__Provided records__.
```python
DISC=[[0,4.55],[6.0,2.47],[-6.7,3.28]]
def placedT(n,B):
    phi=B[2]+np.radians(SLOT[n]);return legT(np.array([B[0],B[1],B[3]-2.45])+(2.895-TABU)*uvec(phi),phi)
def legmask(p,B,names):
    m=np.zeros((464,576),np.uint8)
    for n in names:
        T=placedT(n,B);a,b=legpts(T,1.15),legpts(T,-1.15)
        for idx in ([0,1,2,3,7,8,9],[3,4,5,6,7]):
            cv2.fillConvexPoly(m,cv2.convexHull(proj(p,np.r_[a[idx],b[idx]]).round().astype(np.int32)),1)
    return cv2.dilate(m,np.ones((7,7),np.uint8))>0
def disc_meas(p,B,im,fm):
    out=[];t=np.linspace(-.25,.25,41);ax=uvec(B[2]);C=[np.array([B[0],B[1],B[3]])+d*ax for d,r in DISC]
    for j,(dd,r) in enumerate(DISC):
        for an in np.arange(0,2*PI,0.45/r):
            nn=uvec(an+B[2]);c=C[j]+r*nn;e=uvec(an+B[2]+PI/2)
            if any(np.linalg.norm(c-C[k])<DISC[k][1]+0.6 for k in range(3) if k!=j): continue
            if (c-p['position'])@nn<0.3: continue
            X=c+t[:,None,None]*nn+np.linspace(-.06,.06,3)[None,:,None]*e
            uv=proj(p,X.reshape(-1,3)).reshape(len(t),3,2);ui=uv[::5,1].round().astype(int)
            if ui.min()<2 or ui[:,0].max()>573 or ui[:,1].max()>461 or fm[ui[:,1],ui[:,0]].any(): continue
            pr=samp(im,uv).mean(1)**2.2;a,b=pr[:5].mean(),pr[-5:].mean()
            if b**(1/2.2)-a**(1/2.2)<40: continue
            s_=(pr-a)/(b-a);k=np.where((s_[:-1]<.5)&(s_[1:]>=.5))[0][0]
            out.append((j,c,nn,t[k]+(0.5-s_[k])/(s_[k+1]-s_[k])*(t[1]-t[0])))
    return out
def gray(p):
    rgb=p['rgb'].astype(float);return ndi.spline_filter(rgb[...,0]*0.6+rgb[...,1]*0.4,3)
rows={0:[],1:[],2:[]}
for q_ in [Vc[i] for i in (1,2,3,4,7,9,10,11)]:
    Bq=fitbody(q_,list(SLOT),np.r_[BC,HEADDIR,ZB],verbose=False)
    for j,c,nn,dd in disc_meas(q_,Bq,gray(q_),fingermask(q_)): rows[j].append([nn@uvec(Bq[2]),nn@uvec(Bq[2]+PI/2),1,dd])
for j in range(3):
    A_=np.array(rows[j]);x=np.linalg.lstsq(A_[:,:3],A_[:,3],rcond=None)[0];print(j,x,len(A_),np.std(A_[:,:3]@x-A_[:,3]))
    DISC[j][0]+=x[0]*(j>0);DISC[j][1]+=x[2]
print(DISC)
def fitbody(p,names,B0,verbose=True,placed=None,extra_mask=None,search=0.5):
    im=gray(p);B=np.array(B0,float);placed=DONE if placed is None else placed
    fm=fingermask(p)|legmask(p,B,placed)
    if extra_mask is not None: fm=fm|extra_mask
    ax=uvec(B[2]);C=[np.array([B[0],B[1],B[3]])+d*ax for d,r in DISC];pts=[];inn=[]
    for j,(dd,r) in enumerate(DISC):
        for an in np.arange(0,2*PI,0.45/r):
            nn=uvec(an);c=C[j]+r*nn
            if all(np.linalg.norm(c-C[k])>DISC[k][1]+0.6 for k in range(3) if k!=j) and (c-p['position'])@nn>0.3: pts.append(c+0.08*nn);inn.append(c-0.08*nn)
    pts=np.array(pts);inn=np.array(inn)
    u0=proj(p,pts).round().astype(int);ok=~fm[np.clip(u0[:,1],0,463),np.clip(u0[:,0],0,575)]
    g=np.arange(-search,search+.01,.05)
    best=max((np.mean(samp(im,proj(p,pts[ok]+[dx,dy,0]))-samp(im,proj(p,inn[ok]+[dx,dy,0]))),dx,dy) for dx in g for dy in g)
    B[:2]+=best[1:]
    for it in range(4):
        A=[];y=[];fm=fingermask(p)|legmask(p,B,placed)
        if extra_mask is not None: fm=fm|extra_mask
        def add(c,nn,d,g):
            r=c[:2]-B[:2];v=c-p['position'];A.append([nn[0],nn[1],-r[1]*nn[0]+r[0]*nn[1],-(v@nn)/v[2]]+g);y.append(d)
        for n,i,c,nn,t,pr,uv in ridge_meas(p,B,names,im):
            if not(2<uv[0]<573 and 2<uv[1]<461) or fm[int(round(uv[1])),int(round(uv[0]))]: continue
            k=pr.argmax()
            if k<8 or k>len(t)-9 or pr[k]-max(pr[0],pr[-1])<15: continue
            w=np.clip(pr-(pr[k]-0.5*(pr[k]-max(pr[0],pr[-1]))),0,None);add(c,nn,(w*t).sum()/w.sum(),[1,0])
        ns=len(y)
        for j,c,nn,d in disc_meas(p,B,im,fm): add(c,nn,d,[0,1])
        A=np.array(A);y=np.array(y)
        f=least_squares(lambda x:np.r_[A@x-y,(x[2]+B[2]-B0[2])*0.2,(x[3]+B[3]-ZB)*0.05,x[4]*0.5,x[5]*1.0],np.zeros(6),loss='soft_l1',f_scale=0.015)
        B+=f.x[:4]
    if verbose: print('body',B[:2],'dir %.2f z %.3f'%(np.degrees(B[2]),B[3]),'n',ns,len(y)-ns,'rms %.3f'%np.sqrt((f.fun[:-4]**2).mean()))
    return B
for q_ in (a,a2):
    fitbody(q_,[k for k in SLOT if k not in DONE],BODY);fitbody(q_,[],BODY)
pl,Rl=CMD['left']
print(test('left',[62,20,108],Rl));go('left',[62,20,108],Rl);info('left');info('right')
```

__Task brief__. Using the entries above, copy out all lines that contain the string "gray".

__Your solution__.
def gray(p):
    for j,c,nn,dd in disc_meas(q_,Bq,gray(q_),fingermask(q_)): rows[j].append([nn@uvec(Bq[2]),nn@uvec(Bq[2]+PI/2),1,dd])
    im=gray(p);B=np.array(B0,float);placed=DONE if placed is None else placed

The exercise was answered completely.